Supporters and critics of contemporary evidence-based policymaking (EBPM) widely view randomised controlled trials (RCTs) as an example of social science turned into an instrument of policymaking. Yet, historically, it is more adequate to say that policymaking turned RCTs into social science. Questioning standard views on the history of RCTs, this article argues that for most of the twentieth century, the scientific status of RCTs remained ambiguous—yet this did not stop them from gaining political credibility in social and medical applications. Until recently, experimental approaches were used not because they were regarded as the hallmark of science but because regulators and businesses felt that testing policies and drugs systematically was a sensible thing to do.
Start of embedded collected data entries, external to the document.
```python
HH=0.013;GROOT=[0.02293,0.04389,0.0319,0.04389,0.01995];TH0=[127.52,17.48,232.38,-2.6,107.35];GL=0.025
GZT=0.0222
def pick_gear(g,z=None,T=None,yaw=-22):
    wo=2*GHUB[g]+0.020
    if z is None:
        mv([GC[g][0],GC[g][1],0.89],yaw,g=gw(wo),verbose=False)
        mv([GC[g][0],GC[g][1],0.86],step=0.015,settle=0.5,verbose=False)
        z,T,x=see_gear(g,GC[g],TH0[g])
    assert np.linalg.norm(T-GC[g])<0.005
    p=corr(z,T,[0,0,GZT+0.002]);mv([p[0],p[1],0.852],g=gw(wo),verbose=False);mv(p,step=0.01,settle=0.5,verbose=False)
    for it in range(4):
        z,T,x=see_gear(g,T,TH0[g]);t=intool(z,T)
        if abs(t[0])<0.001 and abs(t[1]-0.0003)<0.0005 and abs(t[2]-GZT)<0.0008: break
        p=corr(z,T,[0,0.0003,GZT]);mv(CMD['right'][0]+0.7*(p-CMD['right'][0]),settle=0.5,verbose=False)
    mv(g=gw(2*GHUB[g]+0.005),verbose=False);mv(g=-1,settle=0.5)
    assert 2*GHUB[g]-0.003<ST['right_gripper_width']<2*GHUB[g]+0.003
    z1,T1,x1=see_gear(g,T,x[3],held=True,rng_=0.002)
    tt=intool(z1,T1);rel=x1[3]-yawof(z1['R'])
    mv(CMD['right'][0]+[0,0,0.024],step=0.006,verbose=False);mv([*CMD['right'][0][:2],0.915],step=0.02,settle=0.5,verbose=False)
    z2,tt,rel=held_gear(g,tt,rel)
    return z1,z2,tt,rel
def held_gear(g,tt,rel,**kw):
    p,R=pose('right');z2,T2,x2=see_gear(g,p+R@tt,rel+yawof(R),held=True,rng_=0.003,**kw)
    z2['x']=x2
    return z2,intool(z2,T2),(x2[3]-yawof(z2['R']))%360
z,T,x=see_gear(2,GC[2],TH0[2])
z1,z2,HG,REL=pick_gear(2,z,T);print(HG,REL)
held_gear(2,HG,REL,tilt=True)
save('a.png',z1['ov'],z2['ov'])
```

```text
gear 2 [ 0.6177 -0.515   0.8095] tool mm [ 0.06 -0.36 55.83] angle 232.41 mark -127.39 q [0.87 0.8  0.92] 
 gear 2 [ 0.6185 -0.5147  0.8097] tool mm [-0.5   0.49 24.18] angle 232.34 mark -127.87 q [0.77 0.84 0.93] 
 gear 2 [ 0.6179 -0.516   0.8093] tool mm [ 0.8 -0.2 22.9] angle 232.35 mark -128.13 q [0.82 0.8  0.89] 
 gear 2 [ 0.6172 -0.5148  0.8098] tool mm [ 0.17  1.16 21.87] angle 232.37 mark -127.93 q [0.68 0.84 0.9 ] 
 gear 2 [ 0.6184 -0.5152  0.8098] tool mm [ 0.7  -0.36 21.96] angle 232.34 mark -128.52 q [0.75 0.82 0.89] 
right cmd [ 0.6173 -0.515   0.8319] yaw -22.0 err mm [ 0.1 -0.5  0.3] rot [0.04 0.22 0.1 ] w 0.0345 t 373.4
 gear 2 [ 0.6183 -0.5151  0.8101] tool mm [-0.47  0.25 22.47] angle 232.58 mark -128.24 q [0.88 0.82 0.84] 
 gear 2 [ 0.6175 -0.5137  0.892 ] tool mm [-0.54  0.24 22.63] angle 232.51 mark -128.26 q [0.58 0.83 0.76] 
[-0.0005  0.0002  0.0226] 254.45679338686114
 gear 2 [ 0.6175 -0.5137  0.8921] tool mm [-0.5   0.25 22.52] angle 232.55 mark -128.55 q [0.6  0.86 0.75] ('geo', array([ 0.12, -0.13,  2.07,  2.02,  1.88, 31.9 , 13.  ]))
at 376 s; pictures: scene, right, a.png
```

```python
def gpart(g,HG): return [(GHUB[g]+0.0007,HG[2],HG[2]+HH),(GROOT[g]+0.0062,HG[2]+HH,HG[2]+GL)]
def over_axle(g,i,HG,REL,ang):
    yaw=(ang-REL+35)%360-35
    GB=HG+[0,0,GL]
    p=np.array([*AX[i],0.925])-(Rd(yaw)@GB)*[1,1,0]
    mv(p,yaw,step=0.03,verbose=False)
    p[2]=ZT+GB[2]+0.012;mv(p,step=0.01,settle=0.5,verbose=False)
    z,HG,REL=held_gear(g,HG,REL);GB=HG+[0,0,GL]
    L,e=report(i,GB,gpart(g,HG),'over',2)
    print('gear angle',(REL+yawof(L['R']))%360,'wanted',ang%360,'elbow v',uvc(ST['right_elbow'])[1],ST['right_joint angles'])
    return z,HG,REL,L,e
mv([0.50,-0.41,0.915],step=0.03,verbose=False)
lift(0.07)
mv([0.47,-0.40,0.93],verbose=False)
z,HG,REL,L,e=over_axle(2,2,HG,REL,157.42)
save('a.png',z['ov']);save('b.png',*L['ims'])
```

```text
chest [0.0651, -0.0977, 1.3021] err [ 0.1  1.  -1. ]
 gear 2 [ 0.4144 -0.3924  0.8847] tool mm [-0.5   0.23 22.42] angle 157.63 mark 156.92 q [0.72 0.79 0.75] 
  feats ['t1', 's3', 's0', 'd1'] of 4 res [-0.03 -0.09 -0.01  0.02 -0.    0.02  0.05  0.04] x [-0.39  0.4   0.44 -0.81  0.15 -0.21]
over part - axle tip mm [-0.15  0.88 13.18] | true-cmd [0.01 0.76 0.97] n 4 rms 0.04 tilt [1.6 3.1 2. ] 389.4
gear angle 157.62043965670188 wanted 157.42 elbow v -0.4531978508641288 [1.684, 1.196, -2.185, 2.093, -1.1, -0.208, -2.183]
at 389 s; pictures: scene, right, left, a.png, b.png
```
Debates about the scientific status of RCTs became significant only in the 1980s when some leading social scientists opposed RCTs, viewing them as unscientific trial-and-error tinkering. RCTs eventually emerged as a generic instrument of evaluation in the 1990s, when they became regarded as politically credible and scientific. Judging from the history of its “gold standard”, present-day EBPM’s focus on social science instead of politics and business essentially reverses the direction in which it expects evidence to come to policy.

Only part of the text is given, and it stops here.